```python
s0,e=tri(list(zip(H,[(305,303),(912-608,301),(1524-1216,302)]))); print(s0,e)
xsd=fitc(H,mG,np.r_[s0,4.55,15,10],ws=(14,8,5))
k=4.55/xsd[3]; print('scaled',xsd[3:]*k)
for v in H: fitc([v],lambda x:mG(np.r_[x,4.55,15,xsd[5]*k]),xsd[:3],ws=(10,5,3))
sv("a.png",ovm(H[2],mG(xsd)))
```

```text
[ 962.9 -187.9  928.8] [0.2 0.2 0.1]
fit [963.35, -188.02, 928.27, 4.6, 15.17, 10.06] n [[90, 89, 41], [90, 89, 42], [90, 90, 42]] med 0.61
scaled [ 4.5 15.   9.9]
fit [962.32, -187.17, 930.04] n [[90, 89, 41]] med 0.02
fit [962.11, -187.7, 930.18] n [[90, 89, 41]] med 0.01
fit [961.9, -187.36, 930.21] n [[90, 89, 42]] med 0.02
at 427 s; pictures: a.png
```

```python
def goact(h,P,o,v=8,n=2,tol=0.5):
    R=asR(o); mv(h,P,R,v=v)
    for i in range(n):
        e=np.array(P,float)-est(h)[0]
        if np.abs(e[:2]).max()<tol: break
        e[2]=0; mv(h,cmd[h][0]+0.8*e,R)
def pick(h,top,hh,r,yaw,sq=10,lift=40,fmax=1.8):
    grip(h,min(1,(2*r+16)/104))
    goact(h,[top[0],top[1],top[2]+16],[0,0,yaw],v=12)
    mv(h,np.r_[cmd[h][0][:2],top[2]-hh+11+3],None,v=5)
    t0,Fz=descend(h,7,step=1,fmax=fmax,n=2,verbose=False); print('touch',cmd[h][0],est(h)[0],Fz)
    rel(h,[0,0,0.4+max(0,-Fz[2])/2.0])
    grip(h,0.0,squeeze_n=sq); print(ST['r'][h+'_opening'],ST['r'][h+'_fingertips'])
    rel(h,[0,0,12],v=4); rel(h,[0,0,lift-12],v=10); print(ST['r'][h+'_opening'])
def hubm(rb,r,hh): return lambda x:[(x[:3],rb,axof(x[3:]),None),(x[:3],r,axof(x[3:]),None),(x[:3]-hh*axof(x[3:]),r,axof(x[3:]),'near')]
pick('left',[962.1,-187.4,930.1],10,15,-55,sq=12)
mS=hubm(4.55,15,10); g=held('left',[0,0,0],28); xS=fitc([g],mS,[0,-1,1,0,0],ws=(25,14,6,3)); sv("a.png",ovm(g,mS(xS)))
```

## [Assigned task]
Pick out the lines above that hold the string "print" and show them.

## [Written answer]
s0,e=tri(list(zip(H,[(305,303),(912-608,301),(1524-1216,302)]))); print(s0,e)
k=4.55/xsd[3]; print('scaled',xsd[3:]*k)
    t0,Fz=descend(h,7,step=1,fmax=fmax,n=2,verbose=False); print('touch',cmd[h][0],est(h)[0],Fz)
    grip(h,0.0,squeeze_n=sq); print(ST['r'][h+'_opening'],ST['r'][h+'_fingertips'])
    rel(h,[0,0,12],v=4); rel(h,[0,0,lift-12],v=10); print(ST['r'][h+'_opening'])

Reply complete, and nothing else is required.